Highest mountain in Cyprus

Olympus, or Chionistra, (Όλυμπος or Χιονίστρα; Olimpos Tepesi) at 1952 m, is the highest point in Cyprus. It is located in the Troodos Mountains of Cyprus. Mount Olympus peak and the "Troodos Square" fall under the territory of Platres in Limassol District. A British long range radar currently operates at Mount Olympus' peak. It has a highland warm-summer mediterranean climate.

Mount Olympus is formed of ultramafic rock, dominantly serpentinized harzburgite which is part of the Troodos ophiolite.

Writing in the late first century BC or first century AD, the geographer Strabo reported that on one of its promontories was a temple to Aphrodite Acraea (Ἀφροδίτης Ἀκραίας) which means Aphrodite of the Heights, which women were forbidden to enter.

== Resort ==
The Mount Olympus Ski resort consists of the Sun Valley and North Face areas.

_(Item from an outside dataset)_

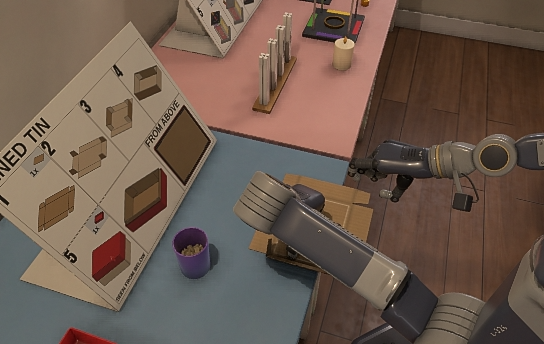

Each area has its own ski lifts and runs, operated by the Cyprus Ski Club:

- Aphrodite or Sun Valley I, with a 125m T-bar ski lift and beginner-level slopes
- Hermes or Sun Valley II, with a 140m T-bar ski lift and intermediate-level slopes
- Dias/Zeus or North Face I, with a 380m chairlift and advanced-level slopes
- Hera or North Face II, with a 262m T-bar ski lift and beginner-level slopes
In the Sun Valley area there is a 55m rope tow baby lift as well.